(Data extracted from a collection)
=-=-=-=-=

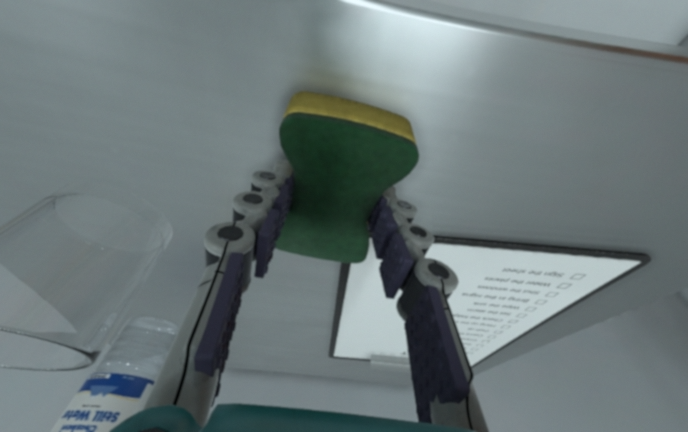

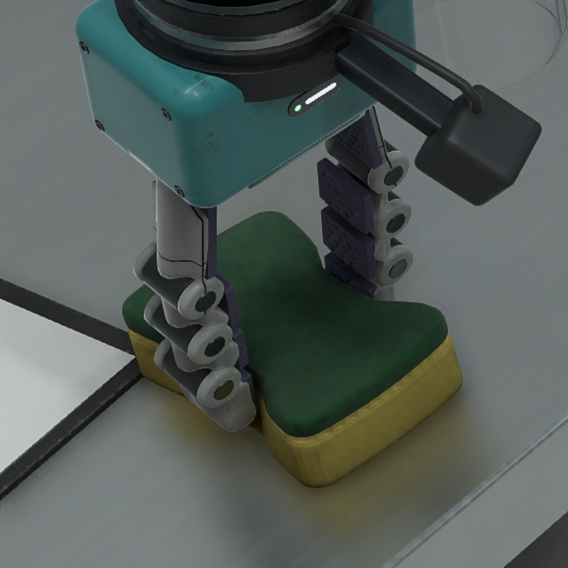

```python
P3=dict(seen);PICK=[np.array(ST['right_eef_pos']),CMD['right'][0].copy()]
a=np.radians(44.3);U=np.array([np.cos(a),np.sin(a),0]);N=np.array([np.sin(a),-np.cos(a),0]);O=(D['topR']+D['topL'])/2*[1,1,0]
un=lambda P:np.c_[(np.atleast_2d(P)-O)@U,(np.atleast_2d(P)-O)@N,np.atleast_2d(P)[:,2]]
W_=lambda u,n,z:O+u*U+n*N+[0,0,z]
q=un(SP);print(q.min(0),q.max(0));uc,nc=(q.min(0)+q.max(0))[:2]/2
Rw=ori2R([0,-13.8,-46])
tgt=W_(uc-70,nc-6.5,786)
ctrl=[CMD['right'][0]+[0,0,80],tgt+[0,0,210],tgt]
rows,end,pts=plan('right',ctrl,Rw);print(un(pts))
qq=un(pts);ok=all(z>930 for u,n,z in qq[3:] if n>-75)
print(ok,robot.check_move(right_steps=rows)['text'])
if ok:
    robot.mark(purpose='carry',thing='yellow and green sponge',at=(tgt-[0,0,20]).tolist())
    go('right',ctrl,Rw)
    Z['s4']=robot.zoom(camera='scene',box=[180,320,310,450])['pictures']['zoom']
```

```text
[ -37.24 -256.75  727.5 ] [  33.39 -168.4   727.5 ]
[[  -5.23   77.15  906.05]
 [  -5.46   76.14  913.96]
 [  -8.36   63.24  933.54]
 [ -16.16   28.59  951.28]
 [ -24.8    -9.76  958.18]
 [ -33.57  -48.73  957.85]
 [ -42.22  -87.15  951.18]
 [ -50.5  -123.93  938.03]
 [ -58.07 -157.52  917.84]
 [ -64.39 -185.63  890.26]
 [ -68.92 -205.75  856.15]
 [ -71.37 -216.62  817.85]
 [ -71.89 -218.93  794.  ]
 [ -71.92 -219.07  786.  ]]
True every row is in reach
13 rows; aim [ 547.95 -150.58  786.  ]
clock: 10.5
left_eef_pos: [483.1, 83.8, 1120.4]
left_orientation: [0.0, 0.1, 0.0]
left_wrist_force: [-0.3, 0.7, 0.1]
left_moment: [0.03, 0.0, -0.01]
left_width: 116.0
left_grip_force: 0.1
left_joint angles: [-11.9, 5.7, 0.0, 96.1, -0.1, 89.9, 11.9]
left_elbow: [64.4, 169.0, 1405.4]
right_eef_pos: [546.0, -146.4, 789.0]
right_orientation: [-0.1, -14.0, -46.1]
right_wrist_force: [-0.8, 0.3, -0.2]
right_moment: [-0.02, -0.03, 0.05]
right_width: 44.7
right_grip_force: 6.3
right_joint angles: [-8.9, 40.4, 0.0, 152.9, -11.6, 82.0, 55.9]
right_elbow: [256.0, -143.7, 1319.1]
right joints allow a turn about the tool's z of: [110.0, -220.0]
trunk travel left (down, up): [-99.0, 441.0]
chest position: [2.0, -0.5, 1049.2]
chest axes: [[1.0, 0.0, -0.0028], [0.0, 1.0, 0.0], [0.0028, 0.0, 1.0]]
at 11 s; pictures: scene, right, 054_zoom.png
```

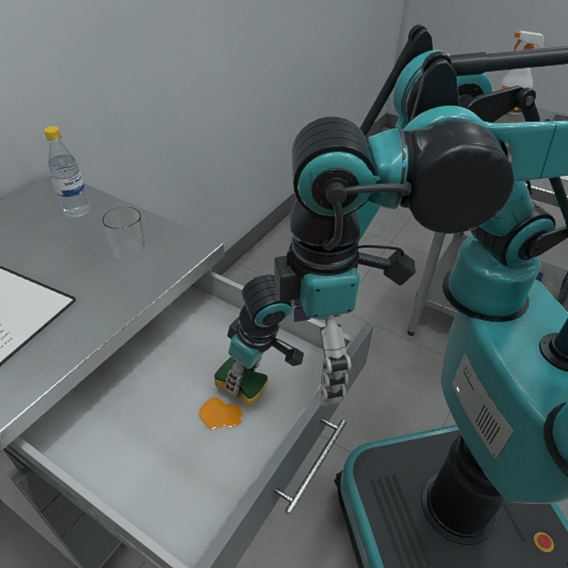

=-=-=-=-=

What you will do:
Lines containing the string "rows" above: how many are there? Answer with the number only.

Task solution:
3